Brömme H J, Weinandy R, Peschke D, Peschke E
Institute of Pathophysiology, Martin Luther University, Halle-Wittenberg, Germany.
Horm Metab Res. 2001 Feb;33(2):106-9. doi: 10.1055/s-2001-12402.

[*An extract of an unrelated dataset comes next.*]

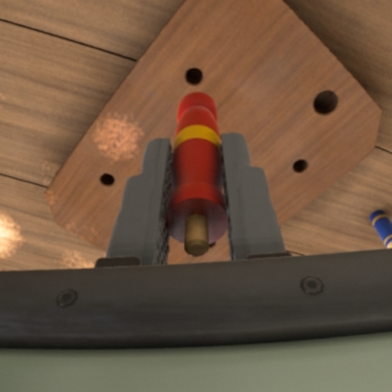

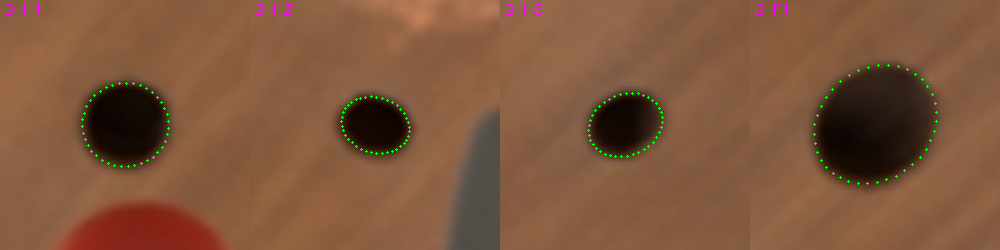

This in vitro study compares the frequency of redox cycling between alloxan and dialuric acid at different initial ratios of glutathione and alloxan. Alloxan oxidizes GSH to GSSG. The rate of GSH oxidation at a given initial GSH concentration of 2.0 mmol/L depends on the initial concentration of alloxan added. The higher the concentration of alloxan in relation to the initial concentration of GSH, the faster GSH oxidation proceeds, as well as oxygen consumption, and therefore, formation of reactive oxygen species. The highest rates of GSH oxidation, i.e. GSSG formation, were found at concentration ratios of between 2.0 mmol/L GSH and 0.2 and 0.04 mmol/L alloxan, respectively. Because 0.04 mmol/L alloxan oxidizes 2.0 mmol/L GSH completely, a frequency of at least 25 cycles between alloxan and dialuric acid within 3 hours can be assumed. During each redox cycle, two molecules of GSH are oxidized to one molecule of GSSG, and during each cycle one molecule of oxygen is reduced simultaneously to one molecule of hydrogen peroxide. In total, therefore, one molecule of alloxan oxidizes at least 50 molecules of GSH and forms about 25 molecules of hydrogen peroxide.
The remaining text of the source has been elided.